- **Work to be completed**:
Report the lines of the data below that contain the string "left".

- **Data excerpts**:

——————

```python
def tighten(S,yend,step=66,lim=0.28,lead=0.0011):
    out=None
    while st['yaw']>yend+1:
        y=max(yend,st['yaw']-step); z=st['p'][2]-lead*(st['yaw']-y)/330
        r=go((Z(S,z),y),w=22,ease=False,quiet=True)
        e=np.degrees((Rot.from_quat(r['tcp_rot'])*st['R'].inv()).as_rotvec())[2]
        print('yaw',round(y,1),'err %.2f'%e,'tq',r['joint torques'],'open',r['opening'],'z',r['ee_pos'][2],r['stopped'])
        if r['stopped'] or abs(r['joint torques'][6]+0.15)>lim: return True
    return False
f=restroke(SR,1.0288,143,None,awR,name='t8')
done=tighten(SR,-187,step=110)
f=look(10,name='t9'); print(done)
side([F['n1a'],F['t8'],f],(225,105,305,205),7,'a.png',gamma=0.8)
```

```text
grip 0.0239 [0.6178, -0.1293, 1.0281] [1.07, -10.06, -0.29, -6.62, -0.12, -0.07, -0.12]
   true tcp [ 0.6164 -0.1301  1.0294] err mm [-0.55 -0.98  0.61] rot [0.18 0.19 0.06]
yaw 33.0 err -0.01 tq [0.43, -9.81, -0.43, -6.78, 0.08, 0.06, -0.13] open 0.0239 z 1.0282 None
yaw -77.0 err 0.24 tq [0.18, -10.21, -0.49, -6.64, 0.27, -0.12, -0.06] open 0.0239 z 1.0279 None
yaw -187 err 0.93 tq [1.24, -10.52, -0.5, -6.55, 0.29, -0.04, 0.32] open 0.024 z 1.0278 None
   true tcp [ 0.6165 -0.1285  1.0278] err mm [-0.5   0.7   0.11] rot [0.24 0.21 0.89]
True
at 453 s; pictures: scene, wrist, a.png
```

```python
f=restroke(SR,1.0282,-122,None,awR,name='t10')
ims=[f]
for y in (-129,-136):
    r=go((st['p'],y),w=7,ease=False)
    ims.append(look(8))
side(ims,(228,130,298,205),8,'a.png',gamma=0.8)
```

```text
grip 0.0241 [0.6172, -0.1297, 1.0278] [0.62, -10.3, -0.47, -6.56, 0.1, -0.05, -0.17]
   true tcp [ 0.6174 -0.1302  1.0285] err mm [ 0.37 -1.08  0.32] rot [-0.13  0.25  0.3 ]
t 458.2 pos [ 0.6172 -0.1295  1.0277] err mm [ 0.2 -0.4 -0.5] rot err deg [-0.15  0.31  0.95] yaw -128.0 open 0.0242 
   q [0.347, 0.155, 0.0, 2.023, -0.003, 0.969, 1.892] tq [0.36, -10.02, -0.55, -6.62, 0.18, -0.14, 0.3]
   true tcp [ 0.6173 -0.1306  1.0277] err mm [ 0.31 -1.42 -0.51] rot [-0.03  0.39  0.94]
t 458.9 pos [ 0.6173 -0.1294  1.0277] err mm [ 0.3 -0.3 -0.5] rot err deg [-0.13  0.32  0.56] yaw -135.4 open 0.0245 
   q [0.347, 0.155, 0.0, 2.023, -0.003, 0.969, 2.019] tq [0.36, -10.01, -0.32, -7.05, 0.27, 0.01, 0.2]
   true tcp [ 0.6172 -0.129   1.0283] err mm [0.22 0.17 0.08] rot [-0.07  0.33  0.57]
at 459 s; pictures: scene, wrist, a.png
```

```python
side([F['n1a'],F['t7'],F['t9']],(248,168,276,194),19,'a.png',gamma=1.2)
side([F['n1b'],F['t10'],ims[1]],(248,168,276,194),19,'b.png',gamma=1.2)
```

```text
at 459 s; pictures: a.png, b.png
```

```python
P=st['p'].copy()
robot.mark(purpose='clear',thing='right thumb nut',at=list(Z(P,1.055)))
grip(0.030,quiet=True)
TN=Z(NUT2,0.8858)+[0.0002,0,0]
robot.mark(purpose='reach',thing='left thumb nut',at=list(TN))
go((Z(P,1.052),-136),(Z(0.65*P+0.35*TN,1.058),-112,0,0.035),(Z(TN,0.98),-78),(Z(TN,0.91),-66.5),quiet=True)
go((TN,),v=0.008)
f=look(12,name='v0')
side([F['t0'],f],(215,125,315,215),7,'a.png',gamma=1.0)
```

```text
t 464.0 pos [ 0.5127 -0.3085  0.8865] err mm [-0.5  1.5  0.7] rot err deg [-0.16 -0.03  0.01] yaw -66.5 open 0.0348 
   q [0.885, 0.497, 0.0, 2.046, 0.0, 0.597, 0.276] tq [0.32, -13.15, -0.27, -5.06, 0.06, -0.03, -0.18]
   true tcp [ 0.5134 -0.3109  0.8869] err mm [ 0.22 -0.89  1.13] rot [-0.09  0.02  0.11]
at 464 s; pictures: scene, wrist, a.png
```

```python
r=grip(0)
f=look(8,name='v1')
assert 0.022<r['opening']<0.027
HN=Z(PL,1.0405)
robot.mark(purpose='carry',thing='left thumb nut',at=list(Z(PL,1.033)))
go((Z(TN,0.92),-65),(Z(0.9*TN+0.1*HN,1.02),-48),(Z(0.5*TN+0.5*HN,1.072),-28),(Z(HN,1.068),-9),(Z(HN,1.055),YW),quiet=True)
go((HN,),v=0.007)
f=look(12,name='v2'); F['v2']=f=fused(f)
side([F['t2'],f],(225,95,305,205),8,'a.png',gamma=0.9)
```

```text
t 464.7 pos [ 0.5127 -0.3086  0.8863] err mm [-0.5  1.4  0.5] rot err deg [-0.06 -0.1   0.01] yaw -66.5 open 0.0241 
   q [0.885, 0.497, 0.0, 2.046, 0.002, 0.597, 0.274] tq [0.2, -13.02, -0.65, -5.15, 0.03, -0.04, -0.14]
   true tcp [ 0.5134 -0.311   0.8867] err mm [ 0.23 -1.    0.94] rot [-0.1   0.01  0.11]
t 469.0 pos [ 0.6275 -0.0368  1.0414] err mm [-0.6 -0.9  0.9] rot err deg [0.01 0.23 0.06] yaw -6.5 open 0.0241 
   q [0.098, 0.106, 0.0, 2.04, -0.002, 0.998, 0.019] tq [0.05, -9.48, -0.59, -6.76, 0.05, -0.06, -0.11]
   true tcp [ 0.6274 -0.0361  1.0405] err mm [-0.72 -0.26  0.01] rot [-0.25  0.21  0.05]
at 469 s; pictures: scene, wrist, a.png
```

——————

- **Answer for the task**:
robot.mark(purpose='reach',thing='left thumb nut',at=list(TN))
robot.mark(purpose='carry',thing='left thumb nut',at=list(Z(PL,1.033)))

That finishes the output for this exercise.